第二,人物内心情感的外泄。在这类形式下,戏曲作品中的人物形象一方面保持着、突显着自身的主体特征,另一方面他所抒之情大多是一种普泛化的感情,是“一类人”的感情而不仅仅是“一个人”的感情,所以也正对应着作家所要抒发的感情。换句话说,这时作家的主体依然顽强地存在着,但要借助于人物形象加以表现。作家以剧中人物为自我写照,个人的主体精神和审美情趣对象化为人物的性格化语言,使作家主体和人物客体合二为一,犹如血与水一样融合无间。因此,在人物形象的独白中,我们能聆听到作家的肺腑之言,触摸到作家的心灵律动,感受到作家的喜怒悲欢。作家似乎时时在提醒我们他的存在。明末谭元春就称赞王光鲁创作《想当然》传奇:“能以一点艳根,化为千百字句,不许一字不灵,一句不肖,令四时之气,草木之情,意外不相干涉之人,尽为佐使。”(120)

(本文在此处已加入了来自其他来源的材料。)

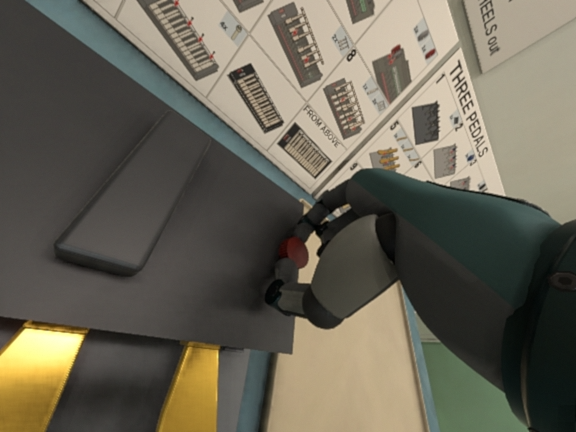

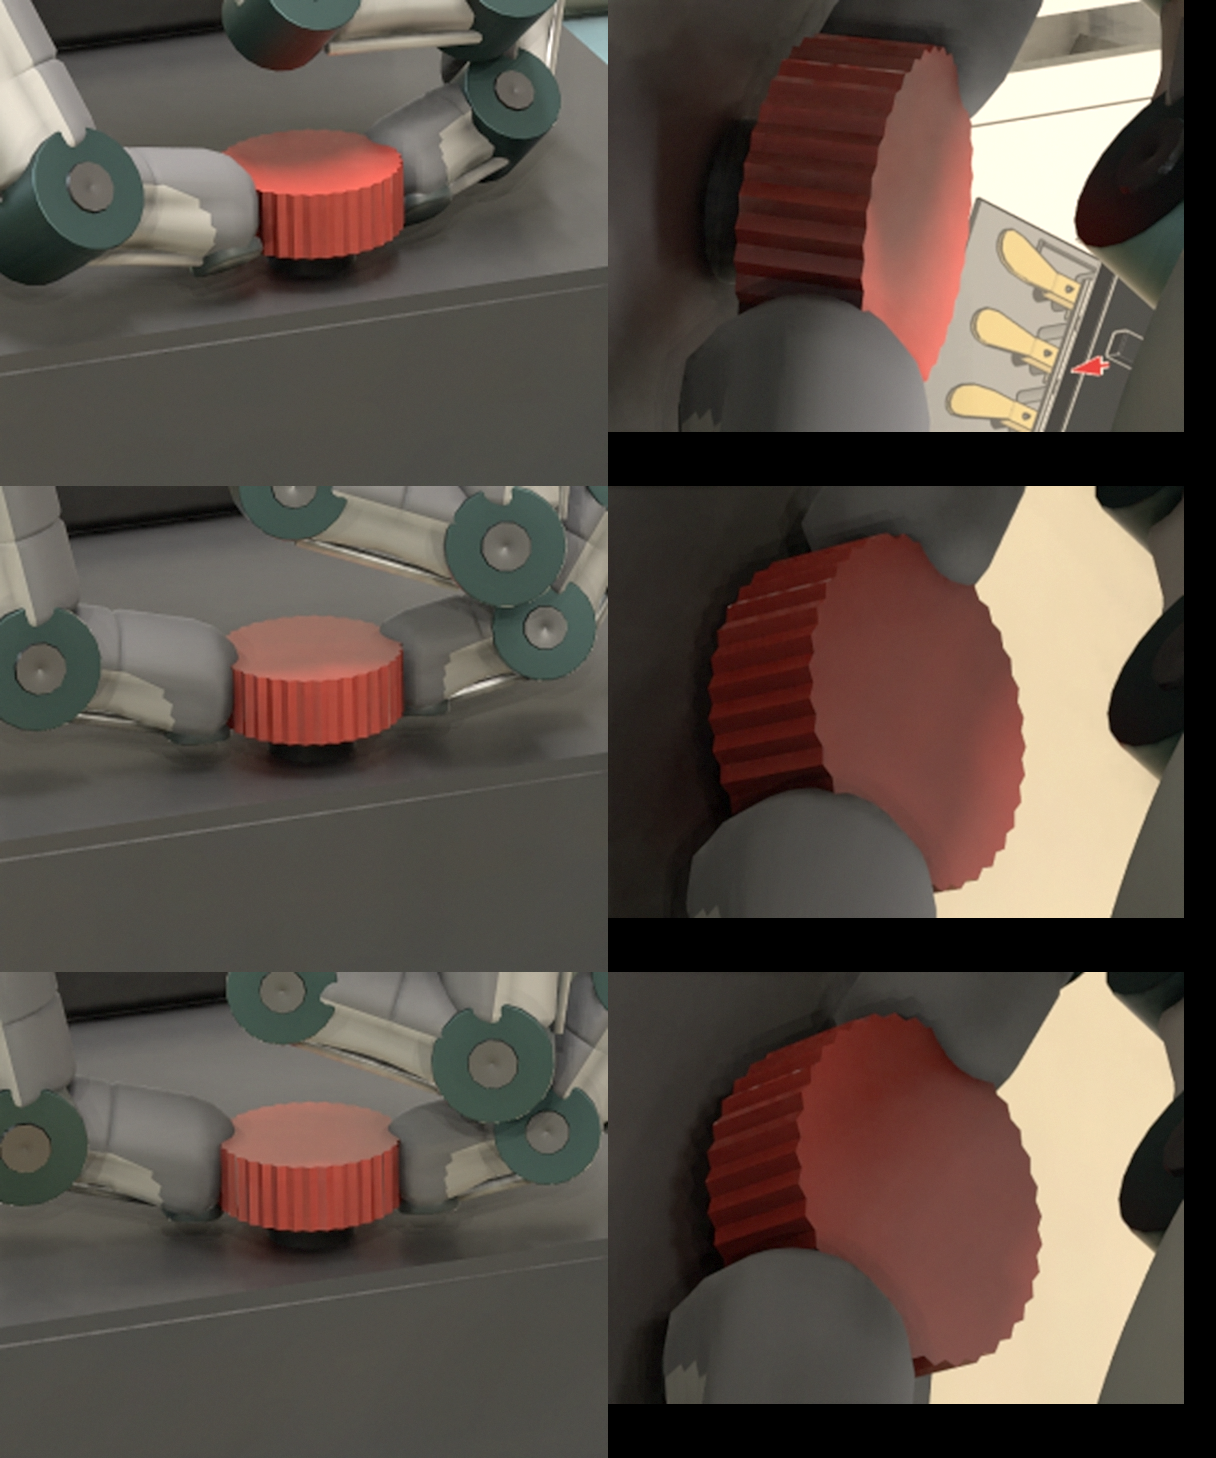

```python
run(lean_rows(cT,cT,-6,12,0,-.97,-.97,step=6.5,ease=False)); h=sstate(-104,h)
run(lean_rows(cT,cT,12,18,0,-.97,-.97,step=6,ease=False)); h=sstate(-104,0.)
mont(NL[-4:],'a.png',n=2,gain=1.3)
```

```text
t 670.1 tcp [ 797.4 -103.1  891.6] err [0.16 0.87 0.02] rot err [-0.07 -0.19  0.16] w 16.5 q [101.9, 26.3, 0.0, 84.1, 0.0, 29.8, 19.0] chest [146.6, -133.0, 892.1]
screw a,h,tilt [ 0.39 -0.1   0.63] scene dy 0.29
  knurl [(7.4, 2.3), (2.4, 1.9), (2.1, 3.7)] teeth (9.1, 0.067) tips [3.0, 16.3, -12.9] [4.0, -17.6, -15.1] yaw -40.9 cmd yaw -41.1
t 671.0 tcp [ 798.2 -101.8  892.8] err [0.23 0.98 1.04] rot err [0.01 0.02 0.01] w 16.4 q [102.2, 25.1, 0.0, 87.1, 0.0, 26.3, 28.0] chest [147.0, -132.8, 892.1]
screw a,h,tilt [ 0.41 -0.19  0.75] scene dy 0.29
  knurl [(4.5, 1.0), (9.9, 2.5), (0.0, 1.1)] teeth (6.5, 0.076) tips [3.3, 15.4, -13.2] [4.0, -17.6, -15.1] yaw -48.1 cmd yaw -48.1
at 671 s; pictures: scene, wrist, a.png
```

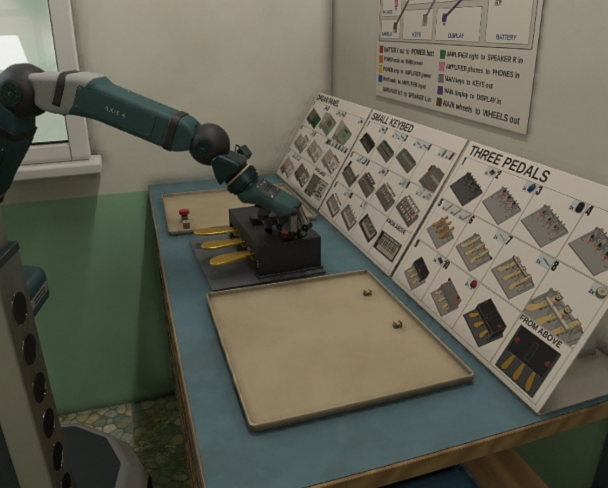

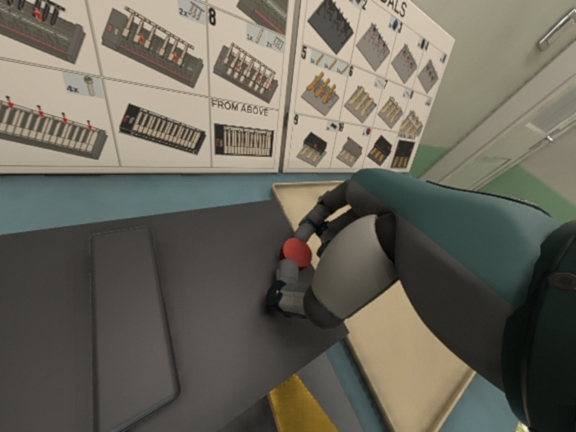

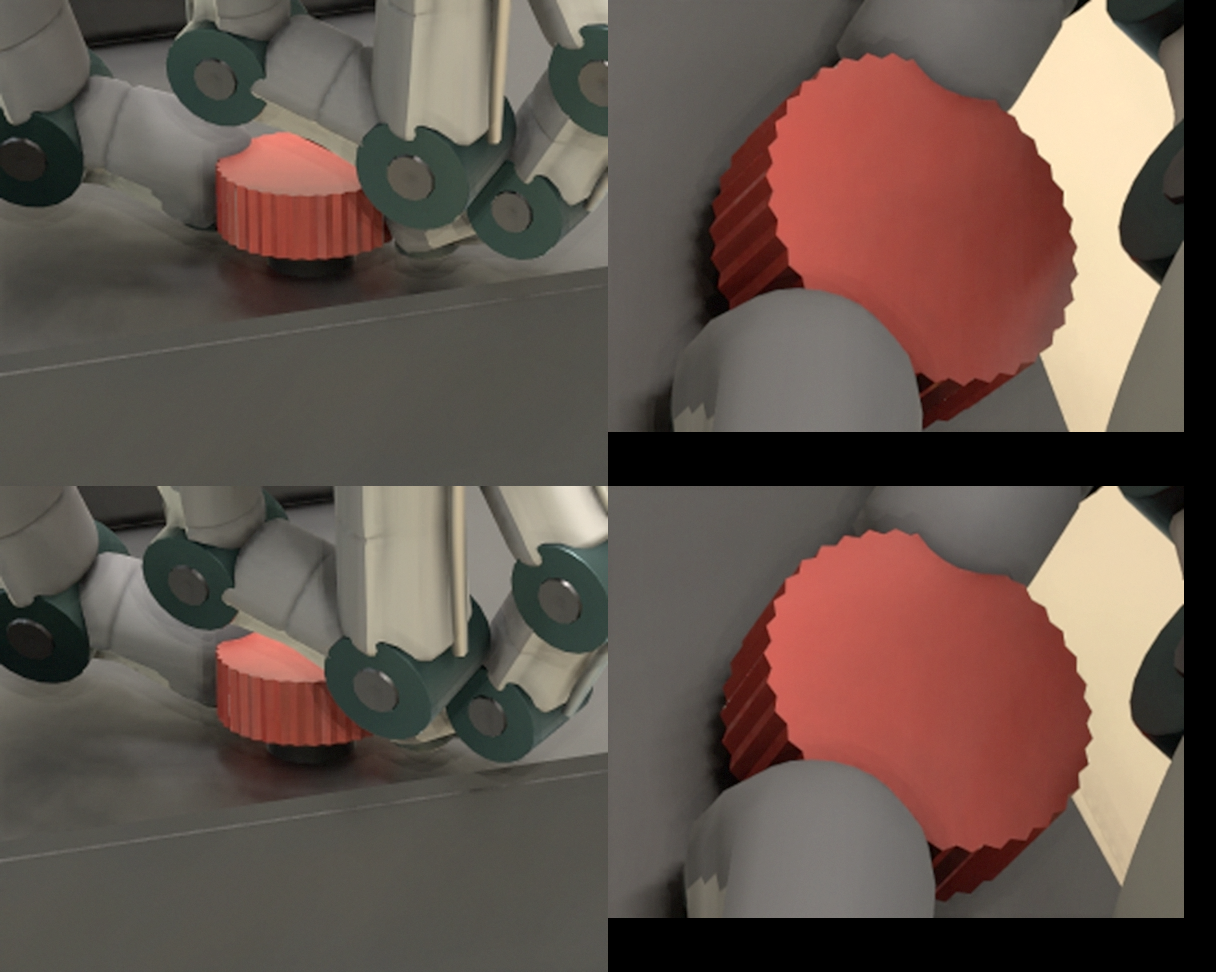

例如,在元杂剧中,当主唱人物(尤其是主要人物)出场时(或第一次出场,或在其他各折中出场),常常用自我表白的方法,揭示人物的内心冲突。关汉卿(约1200-约1302)的许多剧本便是如此,如《救风尘》第二折赵盼儿对妓女婚姻的清醒思考,《望江亭》第一折谭记儿对寡妇生活的深婉悲叹,《鲁斋郎》第一折张珪对“衠一片害人心”的恶吏的揭露(121),《诈妮子》第一折燕燕对那等“不做人的婆娘”的讥笑,《西蜀梦》第四折张飞对“做鬼的比阳人不自由”的怨愤,《单刀会》第四折关羽对“二十年流不尽的英雄血”的感慨等(122),都是突出的例证。他们的这种自我表白,这种抒情和议论,不仅符合他们各自的身份和经历,表现了他们独特的性格特征,而且揭露了社会上、历史上的种种值得深思的不合理现象,蕴含着作家深邃的思想和浓郁的感情,成为作家反映现实矛盾、抨击黑暗社会、抒发时代情绪的重要手段。这种情况,在其他作家的剧本中也屡见不鲜,如宫天挺(1260前-约1330)《范张鸡黍》第一折,范式对“您子父每轮替着当朝贵,倒班儿居要津”的黑暗政治的抨击(123);无名氏《陈州粜米》第二折,包拯“把那为官事都参透”的慨叹(124);无名氏《博望烧屯》第一折,诸葛亮对求贤者“没一个用到头的,那一个是有下梢的”的牢骚等(125),都是如此。这种插曲式的自我表白成分带有极为强烈的作家主观的抒情性,而又性格化为符合人物个性的语言,成为剧中人物内心情感的外泄,从而使人物形象更为丰满。(www.daowen.com)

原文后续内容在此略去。